Elementary Aspects of the Political: Histories from the Global South
by Prathama Banerjee
Duke University Press, 2020 Cloth: 978-1-4780-0987-0 | Paper: 978-1-4780-1090-6 | eISBN: 978-1-4780-1244-3 Library of Congress Classification JA84.I4B364 2020
ABOUT THIS BOOK | AUTHOR BIOGRAPHY | REVIEWS | TOC | REQUEST ACCESSIBLE FILE
ABOUT THIS BOOK In Elementary Aspects of the Political Prathama Banerjee moves beyond postcolonial and decolonial critiques of European political philosophy to rethink modern conceptions of "the political" from the perspective of the global South. Drawing on Indian and Bengali practices and philosophies from the late nineteenth and early twentieth centuries, Banerjee identifies four elements of the political: the self, action, the idea, and the people. She examines selfhood in light of precolonial Indic traditions of renunciation and realpolitik; action in the constitutive tension between traditional conceptions of karma and modern ideas of labor; the idea of equality as it emerges in the dialectic between spirituality and economics; and people in the friction between the structure of the political party and the atmospherics of fiction and theater. Throughout, Banerjee reasserts the historical specificity of political thought and challenges modern assumptions about the universality, primacy, and self-evidence of the political. In formulating a new theory of the political, Banerjee gestures toward a globally salient political philosophy that displaces prevailing Western notions of the political masquerading as universal.
AUTHOR BIOGRAPHY Prathama Banerjee is Professor at the Centre for the Study of Developing Societies in Delhi, India, and author of Politics of Time: "Primitives" and History-Writing in a Colonial Society.
REVIEWS
“A brilliantly original study of the relation between philosophical ideas and political practice, this book by Prathama Banerjee explores how key ideas drawn from Hindu, Buddhist, Islamic, and Western traditions have shaped the field of the political in India. While analyzing the complex and often ambiguous relations of the political with religion, economy, literature, theater, and art, she gives us many surprising new insights into such canonical thinkers as Bankim, Aurobindo, Gandhi, Iqbal, and Ambedkar.”
-- Partha Chatterjee, Professor of Anthropology, Columbia University
“Simultaneously a contribution to history and to political theory, this insightful reading opens up a striking vantage point from which to explore the implications of the now-global concepts of political subjecthood, political action, political ideology, and "people." Prathama Banerjee's book exemplifies what it means when we say that postcolonial theory can redefine the very terms of political theory. In sum, this is a landmark work of immense originality and brilliance.”

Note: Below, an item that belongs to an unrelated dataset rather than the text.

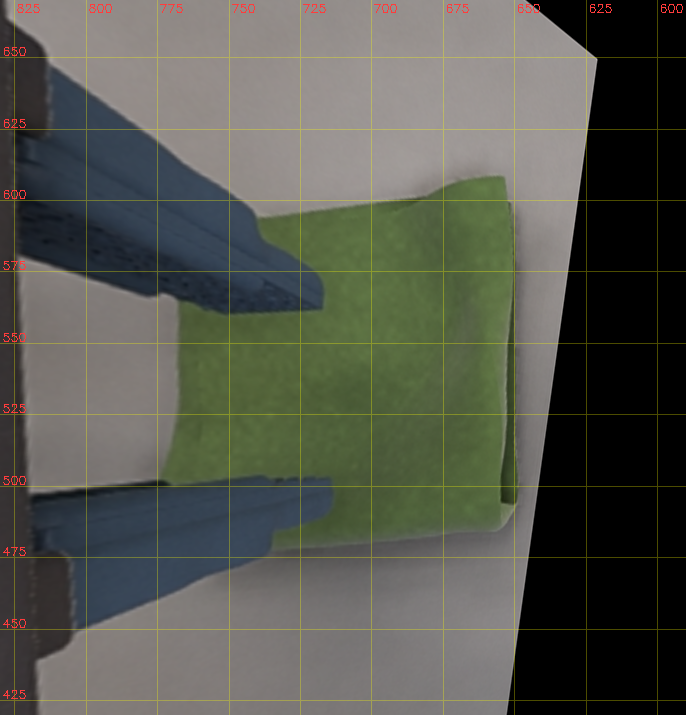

-- Ajay Skaria, author of Unconditional Equality: Gandhi’s Religion of Resistance
“Elementary Aspects of the Political is not just about claiming or defining a non-European political theory, but aims to create new ways of thinking about politics.... Banerjee offers a framework that anyone interested in building political theory anew, regardless of regional expertise, may wish to consider.”
-- Whitney Russell PoLAR
“Banerjee provides a sophisticated contribution to long-standing debates regarding ‘the political’ that is grounded in histories from the Global South.... She shows the powerful aesthetic possibilities in political theorizing and acting across any number of borders that have traditionally delimited and reified particular conceptions of the political.”
-- Stuart Gray Perspectives on Politics
“There is much more to be said about this ambitious and erudite text. . . . By opening up the conceptual history of the political, Banerjee’s important book establishes itself as one that will be debated for a long time. It marks a new point of departure for thinking about the relations between postcolonial and decolonial history and philosophy.”
-- Rochona Majumdar History and Theory
“This extraordinarily nuanced book sets aside an older and rather tired trope of the critique of Eurocentric categories and embarks on a robust enterprise of generating a mode of thinking from the Global South. What is made clear throughout [Elementary Aspects of the Political] are the different genealogies, vocabularies, and histories that go into the thinking of the idea of ‘the political.’”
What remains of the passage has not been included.